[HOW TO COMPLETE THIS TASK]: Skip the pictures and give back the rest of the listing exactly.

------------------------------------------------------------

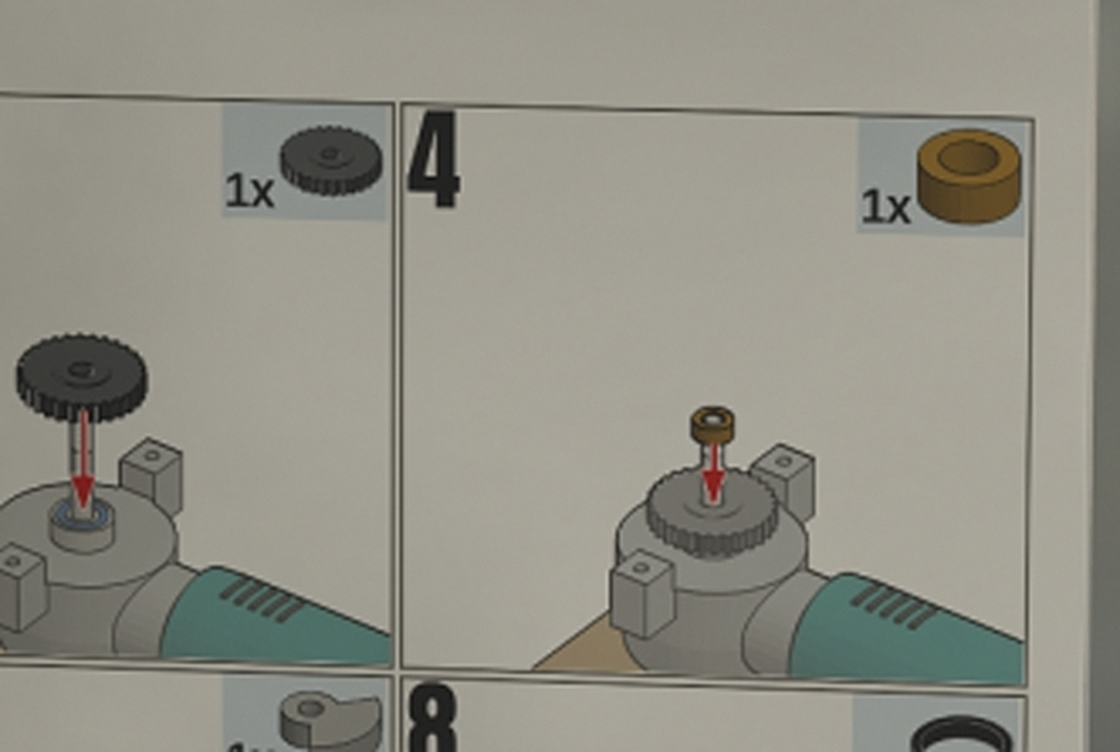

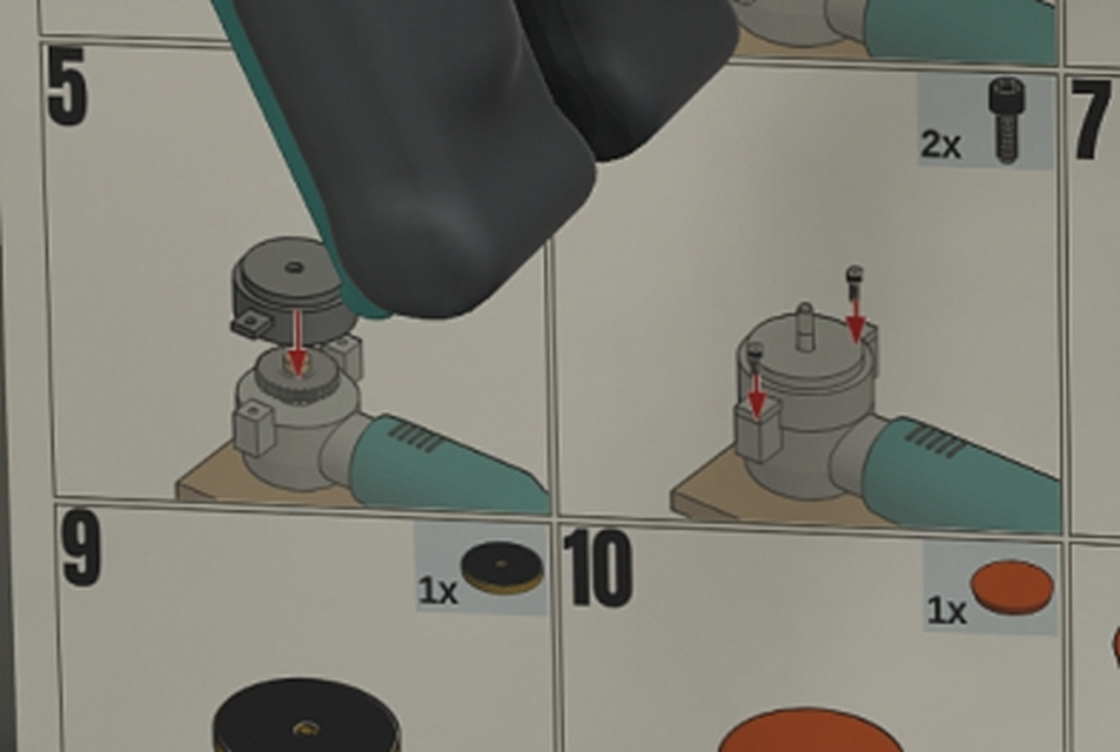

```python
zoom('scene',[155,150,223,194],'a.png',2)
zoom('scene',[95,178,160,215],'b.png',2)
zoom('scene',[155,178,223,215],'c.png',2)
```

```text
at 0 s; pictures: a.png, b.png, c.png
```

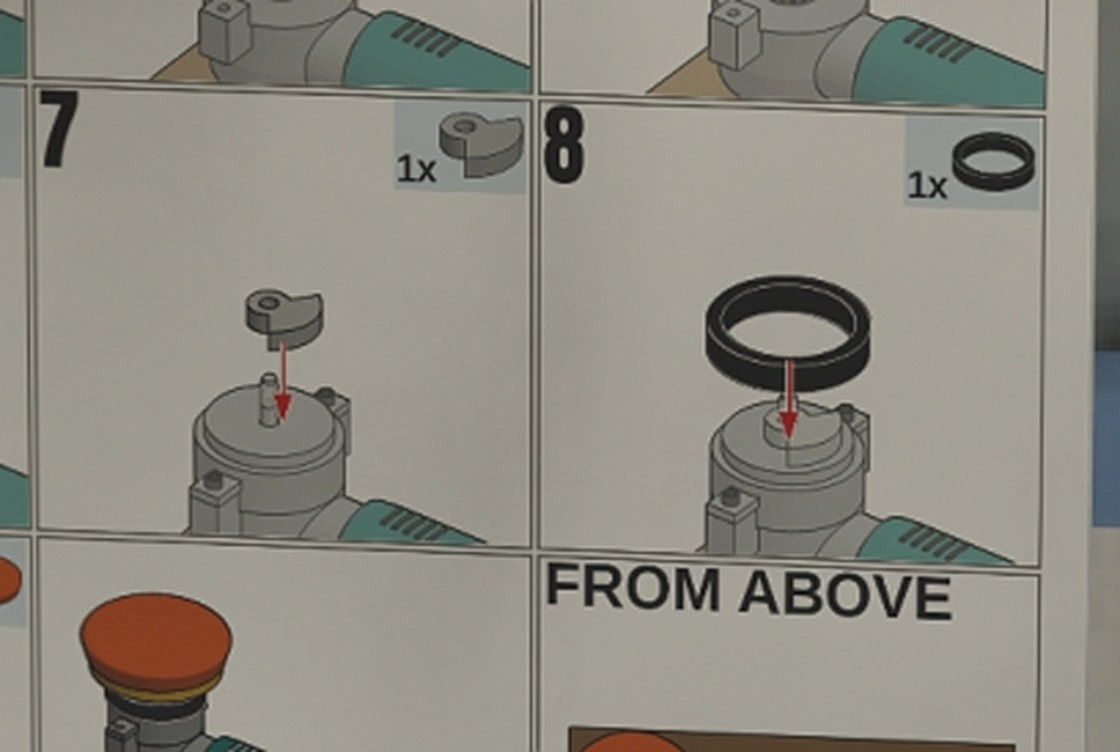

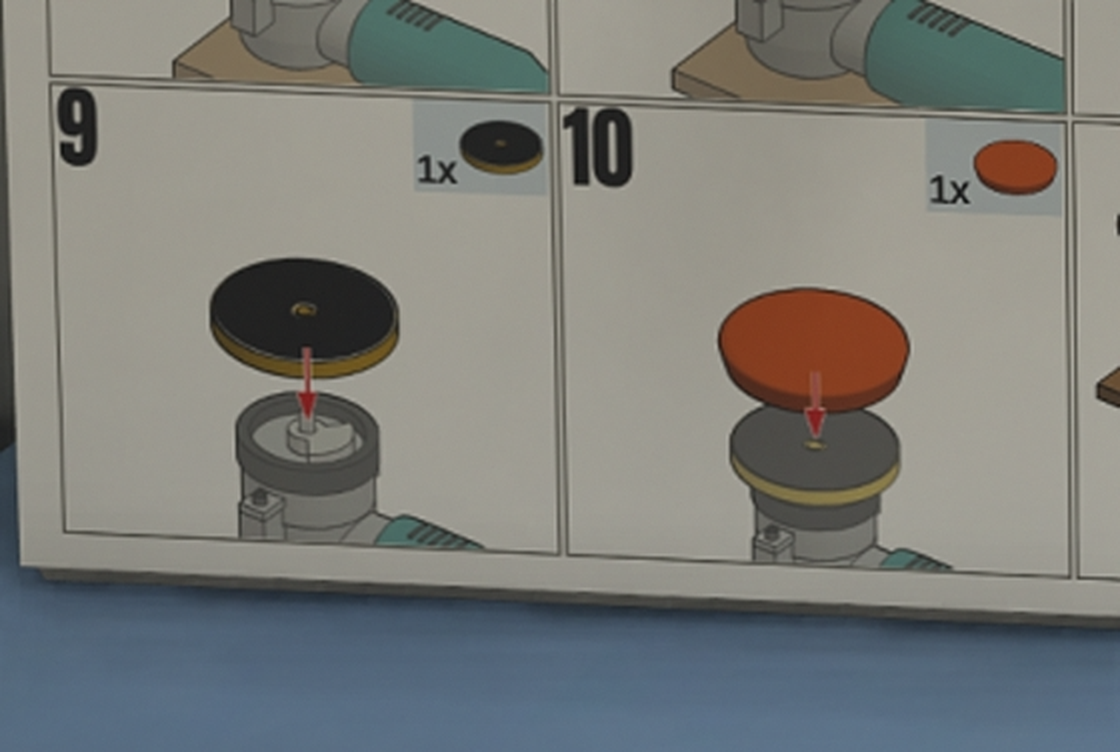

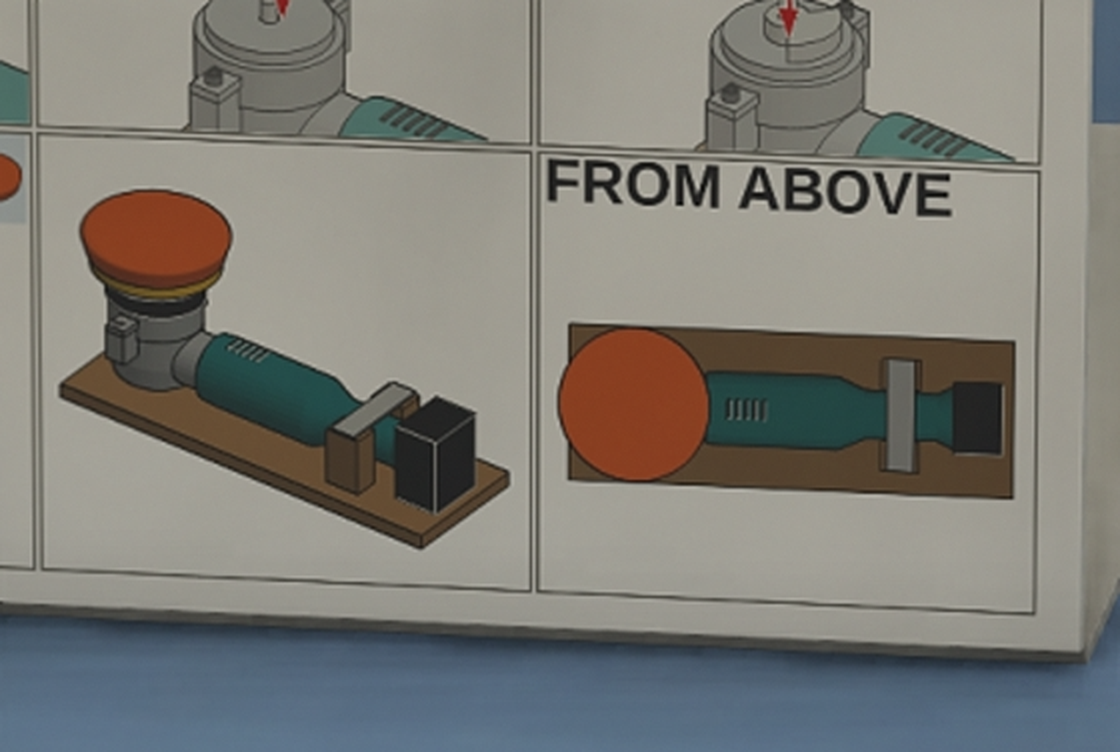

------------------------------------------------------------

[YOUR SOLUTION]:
```python
zoom('scene',[155,150,223,194],'a.png',2)
zoom('scene',[95,178,160,215],'b.png',2)
zoom('scene',[155,178,223,215],'c.png',2)
```

```text
at 0 s; pictures: a.png, b.png, c.png
```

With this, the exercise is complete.